L'opposition inventa les machinations les plus adroites pour le renverser. Tantôt il résistait, tantôt il pliait. Enfin, ayant négligé, dans sa confiance, de soutenir l'élection de ses amis, il eut le dessous, et remit son portefeuille à George II, qui en versa des larmes.

La bataille de Culloden (27 avril 1746), dans laquelle succomba le prétendant Charles-Édouard, mit en évidence la faiblesse du parti qui rêvait une restauration; les haines se calmèrent après la chute des espérances; une génération toute nouvelle s'affermit dans le gouvernement; on s'appliqua sérieusement aux travaux parlementaires ; et comme la révolution n'avait plus besoin d'être protégée, le tour des idées pratiques arriva.

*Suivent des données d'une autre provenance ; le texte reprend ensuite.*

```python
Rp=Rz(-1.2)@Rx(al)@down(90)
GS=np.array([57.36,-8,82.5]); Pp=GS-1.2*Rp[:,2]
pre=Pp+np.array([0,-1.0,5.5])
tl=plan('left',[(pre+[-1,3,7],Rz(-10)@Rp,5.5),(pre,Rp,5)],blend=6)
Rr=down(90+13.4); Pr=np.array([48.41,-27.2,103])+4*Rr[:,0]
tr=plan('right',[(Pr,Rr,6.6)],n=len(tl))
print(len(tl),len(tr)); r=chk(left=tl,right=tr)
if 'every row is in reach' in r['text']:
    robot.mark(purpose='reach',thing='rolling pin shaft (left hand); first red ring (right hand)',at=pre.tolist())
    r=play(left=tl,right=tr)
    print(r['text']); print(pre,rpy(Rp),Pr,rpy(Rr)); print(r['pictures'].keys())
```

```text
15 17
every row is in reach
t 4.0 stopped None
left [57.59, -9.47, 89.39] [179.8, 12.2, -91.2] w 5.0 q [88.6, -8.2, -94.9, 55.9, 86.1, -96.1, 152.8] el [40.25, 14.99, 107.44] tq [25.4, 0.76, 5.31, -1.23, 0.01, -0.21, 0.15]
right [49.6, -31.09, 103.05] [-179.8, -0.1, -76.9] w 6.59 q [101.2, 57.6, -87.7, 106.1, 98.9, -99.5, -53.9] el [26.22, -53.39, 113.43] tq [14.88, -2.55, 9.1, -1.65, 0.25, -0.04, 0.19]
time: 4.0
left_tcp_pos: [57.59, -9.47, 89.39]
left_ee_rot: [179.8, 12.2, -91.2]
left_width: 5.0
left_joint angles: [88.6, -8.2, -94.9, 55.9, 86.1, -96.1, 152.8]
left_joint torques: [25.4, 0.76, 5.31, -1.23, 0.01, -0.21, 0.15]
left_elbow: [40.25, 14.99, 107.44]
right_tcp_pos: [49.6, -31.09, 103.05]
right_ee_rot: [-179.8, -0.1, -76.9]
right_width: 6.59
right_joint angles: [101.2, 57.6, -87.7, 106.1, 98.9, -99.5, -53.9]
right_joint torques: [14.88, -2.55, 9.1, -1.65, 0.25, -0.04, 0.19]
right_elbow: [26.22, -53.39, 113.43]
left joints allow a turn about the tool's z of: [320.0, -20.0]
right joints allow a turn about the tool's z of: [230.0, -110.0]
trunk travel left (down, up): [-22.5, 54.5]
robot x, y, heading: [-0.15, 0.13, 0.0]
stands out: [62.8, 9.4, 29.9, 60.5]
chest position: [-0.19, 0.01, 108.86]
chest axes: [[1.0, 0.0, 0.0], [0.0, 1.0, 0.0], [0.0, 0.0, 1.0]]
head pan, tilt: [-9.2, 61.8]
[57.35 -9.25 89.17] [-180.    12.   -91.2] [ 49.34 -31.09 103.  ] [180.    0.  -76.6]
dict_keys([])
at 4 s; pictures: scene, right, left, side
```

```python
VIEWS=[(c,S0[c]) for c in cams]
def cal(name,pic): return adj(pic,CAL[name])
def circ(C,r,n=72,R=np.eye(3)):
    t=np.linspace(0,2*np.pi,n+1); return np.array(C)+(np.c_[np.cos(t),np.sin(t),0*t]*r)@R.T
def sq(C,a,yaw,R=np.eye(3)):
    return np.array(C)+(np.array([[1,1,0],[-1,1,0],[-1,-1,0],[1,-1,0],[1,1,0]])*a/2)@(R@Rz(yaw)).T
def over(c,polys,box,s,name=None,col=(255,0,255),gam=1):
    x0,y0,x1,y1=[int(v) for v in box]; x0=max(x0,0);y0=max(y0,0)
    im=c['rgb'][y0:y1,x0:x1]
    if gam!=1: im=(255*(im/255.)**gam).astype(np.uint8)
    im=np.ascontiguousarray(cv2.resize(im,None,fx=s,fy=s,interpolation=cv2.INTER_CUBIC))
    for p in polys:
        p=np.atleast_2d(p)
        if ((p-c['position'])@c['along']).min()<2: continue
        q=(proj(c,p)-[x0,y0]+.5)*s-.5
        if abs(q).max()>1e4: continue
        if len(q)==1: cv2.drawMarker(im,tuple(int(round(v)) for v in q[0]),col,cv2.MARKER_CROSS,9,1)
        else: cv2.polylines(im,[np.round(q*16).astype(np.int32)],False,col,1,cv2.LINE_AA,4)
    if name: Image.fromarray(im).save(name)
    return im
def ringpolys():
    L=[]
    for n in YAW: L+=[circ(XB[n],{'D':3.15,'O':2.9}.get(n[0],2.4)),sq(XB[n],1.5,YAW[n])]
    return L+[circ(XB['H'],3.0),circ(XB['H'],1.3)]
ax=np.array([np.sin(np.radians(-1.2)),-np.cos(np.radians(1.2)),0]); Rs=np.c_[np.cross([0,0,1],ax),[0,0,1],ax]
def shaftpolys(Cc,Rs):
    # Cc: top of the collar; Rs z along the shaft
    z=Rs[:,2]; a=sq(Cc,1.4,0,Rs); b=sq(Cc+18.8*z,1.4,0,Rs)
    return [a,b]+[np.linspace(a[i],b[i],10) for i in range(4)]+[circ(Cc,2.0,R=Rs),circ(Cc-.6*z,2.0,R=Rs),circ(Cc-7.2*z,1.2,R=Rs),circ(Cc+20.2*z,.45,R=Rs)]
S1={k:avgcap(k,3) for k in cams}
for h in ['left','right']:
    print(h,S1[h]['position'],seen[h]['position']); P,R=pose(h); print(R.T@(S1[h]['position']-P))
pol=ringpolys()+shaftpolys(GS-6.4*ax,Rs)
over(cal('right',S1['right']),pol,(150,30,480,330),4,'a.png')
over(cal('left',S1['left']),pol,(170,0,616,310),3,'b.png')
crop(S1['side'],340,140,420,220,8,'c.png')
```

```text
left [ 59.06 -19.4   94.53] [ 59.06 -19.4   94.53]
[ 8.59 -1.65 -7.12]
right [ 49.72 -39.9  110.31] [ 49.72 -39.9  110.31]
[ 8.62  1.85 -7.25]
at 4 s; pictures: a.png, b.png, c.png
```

Puis se succédèrent les grands orateurs, Chatham, Grenville, North, à la chambre haute; dans les communes, Cambden, Erskine, Mansheld, Burke, Windham, Romilly, Wilberforce, Wilkes, With bread, Dundas, Shéridan, et d'autres talents supérieurs, parmi lesquels brillèrent surtout Fox et Pitt.

Fox (depuis lord Holland) figurait parmi les amis de Walpole, Pitt parmi ses adversaires. Le premier fut fait secrétaire.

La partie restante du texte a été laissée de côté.